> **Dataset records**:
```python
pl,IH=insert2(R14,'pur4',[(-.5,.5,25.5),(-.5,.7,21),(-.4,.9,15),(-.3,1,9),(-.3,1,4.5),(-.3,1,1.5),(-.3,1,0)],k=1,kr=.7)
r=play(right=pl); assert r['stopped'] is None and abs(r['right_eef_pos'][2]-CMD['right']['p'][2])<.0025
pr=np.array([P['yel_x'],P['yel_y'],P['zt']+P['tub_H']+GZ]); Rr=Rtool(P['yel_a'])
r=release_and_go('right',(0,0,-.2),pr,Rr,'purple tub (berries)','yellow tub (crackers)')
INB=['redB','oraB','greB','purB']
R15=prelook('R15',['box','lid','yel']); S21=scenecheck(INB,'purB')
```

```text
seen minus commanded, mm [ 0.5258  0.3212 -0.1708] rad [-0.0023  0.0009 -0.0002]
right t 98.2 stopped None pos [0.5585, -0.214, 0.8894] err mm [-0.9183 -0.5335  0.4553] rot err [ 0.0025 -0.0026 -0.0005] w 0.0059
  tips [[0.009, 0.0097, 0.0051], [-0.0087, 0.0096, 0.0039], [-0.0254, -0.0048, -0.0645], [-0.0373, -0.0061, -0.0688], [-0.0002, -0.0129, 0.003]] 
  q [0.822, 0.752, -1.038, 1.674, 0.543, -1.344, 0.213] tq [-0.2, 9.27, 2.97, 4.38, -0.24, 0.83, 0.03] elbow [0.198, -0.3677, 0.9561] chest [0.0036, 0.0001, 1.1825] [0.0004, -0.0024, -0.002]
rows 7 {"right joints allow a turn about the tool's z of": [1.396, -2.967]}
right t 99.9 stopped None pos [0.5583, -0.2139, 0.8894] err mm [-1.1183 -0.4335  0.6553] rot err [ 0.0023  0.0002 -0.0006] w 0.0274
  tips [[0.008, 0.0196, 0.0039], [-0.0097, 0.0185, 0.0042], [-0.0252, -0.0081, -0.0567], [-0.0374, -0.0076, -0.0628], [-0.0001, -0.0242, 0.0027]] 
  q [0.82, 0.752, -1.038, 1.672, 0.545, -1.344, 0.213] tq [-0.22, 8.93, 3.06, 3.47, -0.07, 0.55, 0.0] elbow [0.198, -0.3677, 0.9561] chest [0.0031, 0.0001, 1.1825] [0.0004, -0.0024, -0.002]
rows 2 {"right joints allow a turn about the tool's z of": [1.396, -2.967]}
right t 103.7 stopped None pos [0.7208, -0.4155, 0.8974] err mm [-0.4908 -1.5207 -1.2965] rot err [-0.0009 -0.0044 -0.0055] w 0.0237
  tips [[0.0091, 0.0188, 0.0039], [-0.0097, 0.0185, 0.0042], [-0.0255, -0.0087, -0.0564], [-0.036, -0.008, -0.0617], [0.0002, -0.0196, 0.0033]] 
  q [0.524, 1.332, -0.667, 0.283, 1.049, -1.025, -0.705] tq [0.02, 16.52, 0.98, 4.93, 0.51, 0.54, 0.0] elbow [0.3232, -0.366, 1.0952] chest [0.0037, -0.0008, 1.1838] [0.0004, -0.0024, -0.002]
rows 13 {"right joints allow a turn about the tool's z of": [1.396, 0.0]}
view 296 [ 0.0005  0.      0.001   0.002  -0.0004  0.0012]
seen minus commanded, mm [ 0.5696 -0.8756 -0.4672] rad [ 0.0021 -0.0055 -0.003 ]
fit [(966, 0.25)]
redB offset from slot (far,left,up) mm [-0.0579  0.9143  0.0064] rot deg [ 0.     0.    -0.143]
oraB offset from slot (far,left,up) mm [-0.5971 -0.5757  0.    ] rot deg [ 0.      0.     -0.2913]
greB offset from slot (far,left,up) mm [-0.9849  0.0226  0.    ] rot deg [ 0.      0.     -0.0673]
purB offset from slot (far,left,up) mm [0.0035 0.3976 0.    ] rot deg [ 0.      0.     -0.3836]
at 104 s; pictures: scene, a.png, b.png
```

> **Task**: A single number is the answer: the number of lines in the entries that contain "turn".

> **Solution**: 3